Driven by improved demand boosting job creation and a positive business outlook, India‘s manufacturing growth revived in October after registering deceleration for three months. The HSBC final India Manufacturing Purchasing Mangers’ Index, compiled by S&P Global, rose to 57.5 in October from an eight-month low of 56.5 in September.
The business survey’s numbers came in above the preliminary estimate of 57.4 for the month. With a notable increase in demand, the output and new order sub-indexes also reached a three-month high during the month. As far as the international demand is concerned, it improved from a year-and-a-half low in September.
“India’s headline manufacturing PMI picked up substantially in October as the economy’s operating conditions continue to broadly improve. Rapidly expanding new orders and international sales reflect strong demand growth for India’s manufacturing sector. Meanwhile, input and output prices are both increasing as a result of persistent inflationary pressures in materials, labour, and transportation costs,” stated Pranjul Bhandari, Chief India Economist at HSBC.

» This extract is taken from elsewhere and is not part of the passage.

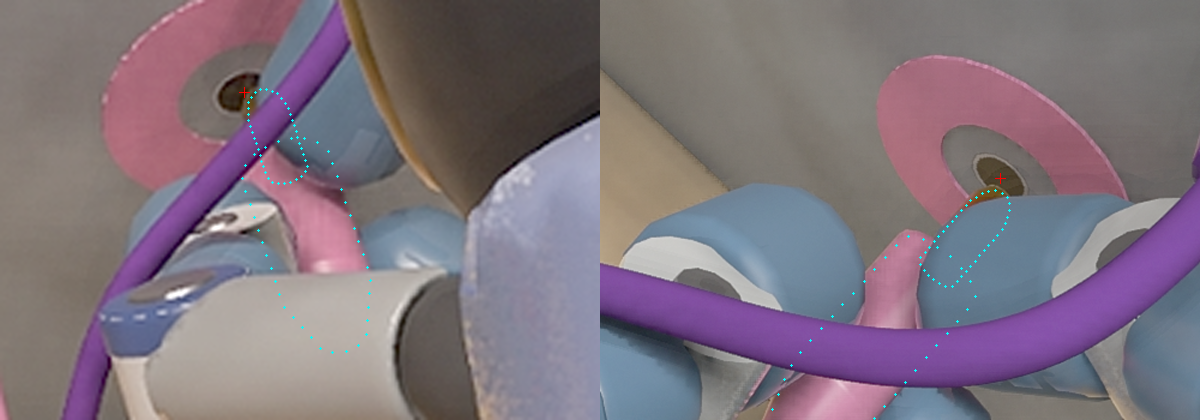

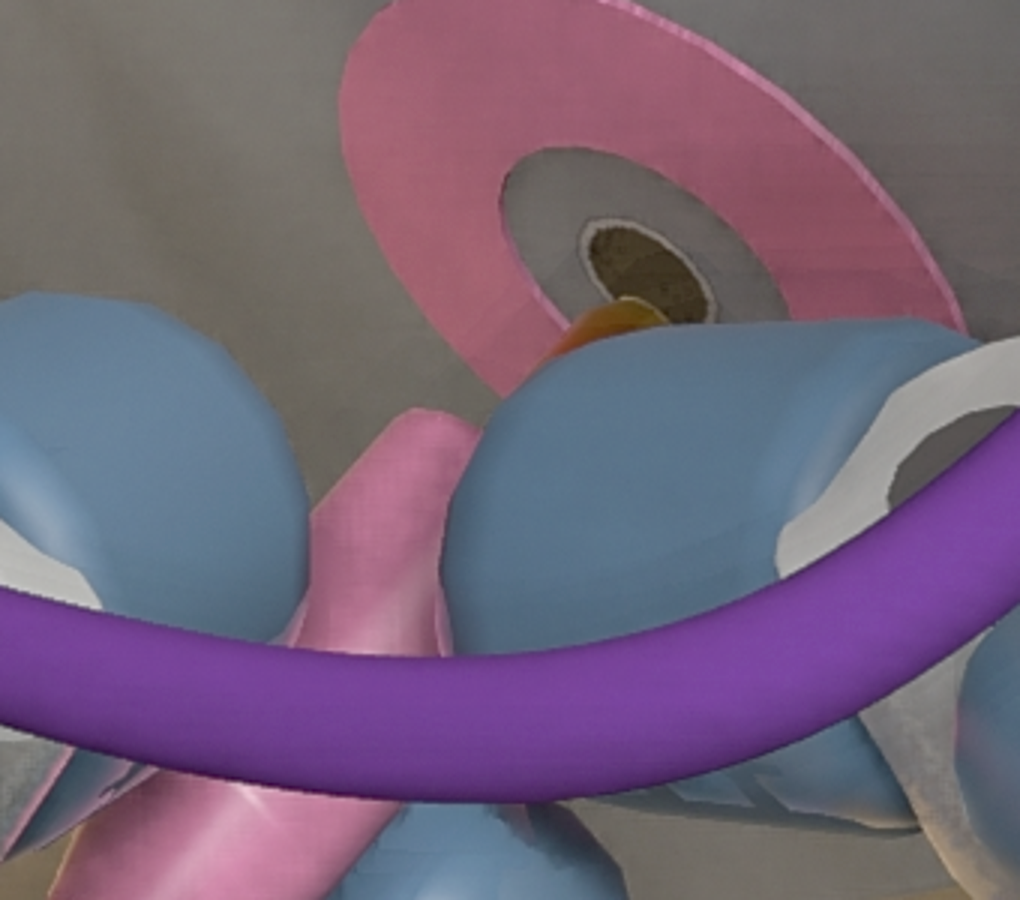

The upturn in performance was boosted by stronger demand for Indian goods. Companies noted a quicker increase in order book volumes that was stronger than the average seen in nearly 20 years of data collection.
On the employment front, not only did manufacturers hire extra staff at the start of the third fiscal quarter, but also to a greater degree than in September. As per the survey, around one in ten panellists reported an increase in employment, while 1 per cent shed jobs.
“October data signalled stronger inflationary pressures across India's manufacturing sector. Input price inflation quickened to a three-month high, though remained below its long-run trend. Meanwhile, output prices increased at a solid rate that outpaced the series trend. Monitored firms highlighted freight,” as per the report.
Production volumes were ramped up to a greater degree in October, fuelled by faster increases in the consumer and investment goods categories. When explaining the latest upturn in output, companies remarked on demand buoyancy, positive sales pipelines and favourable market conditions.